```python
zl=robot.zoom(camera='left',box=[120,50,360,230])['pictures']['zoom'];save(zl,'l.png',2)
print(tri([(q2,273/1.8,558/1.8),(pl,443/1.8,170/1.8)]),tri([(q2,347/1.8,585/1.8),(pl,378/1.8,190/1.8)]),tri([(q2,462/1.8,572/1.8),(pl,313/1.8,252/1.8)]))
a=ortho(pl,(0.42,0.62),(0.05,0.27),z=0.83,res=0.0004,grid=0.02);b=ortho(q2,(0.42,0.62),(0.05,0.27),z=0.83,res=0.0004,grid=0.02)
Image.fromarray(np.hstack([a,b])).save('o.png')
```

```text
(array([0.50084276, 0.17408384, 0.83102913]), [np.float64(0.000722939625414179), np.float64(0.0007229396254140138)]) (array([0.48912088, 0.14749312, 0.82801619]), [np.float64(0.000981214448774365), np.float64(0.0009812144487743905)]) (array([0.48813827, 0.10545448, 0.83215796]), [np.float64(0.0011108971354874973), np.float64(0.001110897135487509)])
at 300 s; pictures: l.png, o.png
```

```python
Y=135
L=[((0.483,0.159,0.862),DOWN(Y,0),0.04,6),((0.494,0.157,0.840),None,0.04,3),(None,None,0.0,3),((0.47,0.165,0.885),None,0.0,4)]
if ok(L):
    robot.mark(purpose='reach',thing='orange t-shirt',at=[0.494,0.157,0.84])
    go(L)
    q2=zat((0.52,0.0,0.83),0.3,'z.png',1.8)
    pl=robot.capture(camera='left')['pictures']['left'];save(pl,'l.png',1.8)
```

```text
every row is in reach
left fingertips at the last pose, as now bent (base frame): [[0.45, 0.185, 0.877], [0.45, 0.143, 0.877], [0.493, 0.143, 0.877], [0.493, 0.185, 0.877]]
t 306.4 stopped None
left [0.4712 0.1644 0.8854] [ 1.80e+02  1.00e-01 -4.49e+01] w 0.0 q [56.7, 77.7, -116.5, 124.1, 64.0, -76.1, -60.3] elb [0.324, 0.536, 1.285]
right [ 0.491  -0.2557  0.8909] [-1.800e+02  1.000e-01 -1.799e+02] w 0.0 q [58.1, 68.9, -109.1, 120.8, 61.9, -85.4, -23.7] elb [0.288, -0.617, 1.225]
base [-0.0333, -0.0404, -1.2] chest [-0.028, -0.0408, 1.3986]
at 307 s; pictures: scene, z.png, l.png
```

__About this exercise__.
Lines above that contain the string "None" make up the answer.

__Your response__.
L=[((0.483,0.159,0.862),DOWN(Y,0),0.04,6),((0.494,0.157,0.840),None,0.04,3),(None,None,0.0,3),((0.47,0.165,0.885),None,0.0,4)]
t 306.4 stopped None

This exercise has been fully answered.